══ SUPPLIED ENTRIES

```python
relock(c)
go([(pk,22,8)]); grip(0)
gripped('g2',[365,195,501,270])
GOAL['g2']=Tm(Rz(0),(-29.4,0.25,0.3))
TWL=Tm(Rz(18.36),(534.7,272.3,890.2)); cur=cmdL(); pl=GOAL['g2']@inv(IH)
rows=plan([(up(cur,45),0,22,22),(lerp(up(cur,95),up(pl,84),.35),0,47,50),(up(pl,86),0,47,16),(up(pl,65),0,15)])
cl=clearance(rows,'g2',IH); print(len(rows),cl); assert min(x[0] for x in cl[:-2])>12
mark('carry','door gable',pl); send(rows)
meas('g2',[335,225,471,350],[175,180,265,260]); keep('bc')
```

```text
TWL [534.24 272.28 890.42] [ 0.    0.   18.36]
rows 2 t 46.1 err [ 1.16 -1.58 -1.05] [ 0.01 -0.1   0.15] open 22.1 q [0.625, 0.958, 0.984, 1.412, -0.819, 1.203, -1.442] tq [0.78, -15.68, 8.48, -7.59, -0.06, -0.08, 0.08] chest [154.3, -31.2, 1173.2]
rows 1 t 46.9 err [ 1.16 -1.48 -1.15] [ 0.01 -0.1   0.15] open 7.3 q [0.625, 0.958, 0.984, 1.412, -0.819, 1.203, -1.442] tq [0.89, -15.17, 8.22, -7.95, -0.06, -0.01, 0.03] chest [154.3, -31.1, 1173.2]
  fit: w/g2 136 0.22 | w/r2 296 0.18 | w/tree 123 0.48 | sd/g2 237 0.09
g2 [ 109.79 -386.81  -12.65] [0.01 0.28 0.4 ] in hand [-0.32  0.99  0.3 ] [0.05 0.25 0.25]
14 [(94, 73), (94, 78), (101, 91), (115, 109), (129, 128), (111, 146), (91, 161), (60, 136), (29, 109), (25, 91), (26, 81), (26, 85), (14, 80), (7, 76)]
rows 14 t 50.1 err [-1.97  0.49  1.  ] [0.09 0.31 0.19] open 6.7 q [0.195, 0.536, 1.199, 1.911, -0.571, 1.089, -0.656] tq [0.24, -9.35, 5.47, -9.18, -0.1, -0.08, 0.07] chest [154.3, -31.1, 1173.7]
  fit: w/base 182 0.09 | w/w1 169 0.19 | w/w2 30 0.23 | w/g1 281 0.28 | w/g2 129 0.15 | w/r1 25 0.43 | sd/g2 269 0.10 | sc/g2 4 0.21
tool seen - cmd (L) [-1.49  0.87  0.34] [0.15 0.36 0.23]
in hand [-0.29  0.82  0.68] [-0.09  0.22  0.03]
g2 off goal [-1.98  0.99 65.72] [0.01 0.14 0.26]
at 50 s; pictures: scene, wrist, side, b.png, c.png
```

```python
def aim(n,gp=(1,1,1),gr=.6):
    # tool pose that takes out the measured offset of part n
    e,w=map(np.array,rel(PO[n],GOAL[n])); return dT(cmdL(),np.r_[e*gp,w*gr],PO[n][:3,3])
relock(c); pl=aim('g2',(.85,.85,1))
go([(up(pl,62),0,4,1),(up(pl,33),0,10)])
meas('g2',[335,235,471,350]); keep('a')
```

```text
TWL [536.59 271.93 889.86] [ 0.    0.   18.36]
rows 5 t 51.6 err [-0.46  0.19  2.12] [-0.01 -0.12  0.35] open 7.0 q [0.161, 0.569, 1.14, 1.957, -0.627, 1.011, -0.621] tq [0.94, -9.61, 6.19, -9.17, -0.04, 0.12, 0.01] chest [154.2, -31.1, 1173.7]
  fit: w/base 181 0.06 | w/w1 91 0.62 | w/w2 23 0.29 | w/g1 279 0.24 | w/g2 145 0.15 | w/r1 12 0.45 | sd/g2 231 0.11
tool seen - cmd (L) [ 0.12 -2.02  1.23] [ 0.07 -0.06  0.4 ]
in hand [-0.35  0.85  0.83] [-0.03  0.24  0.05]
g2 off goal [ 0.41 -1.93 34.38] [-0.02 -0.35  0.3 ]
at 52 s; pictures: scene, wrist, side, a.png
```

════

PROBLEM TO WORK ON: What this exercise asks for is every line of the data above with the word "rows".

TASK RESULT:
rows=plan([(up(cur,45),0,22,22),(lerp(up(cur,95),up(pl,84),.35),0,47,50),(up(pl,86),0,47,16),(up(pl,65),0,15)])
cl=clearance(rows,'g2',IH); print(len(rows),cl); assert min(x[0] for x in cl[:-2])>12
mark('carry','door gable',pl); send(rows)
rows 2 t 46.1 err [ 1.16 -1.58 -1.05] [ 0.01 -0.1   0.15] open 22.1 q [0.625, 0.958, 0.984, 1.412, -0.819, 1.203, -1.442] tq [0.78, -15.68, 8.48, -7.59, -0.06, -0.08, 0.08] chest [154.3, -31.2, 1173.2]
rows 1 t 46.9 err [ 1.16 -1.48 -1.15] [ 0.01 -0.1   0.15] open 7.3 q [0.625, 0.958, 0.984, 1.412, -0.819, 1.203, -1.442] tq [0.89, -15.17, 8.22, -7.95, -0.06, -0.01, 0.03] chest [154.3, -31.1, 1173.2]
rows 14 t 50.1 err [-1.97  0.49  1.  ] [0.09 0.31 0.19] open 6.7 q [0.195, 0.536, 1.199, 1.911, -0.571, 1.089, -0.656] tq [0.24, -9.35, 5.47, -9.18, -0.1, -0.08, 0.07] chest [154.3, -31.1, 1173.7]
rows 5 t 51.6 err [-0.46  0.19  2.12] [-0.01 -0.12  0.35] open 7.0 q [0.161, 0.569, 1.14, 1.957, -0.627, 1.011, -0.621] tq [0.94, -9.61, 6.19, -9.17, -0.04, 0.12, 0.01] chest [154.2, -31.1, 1173.7]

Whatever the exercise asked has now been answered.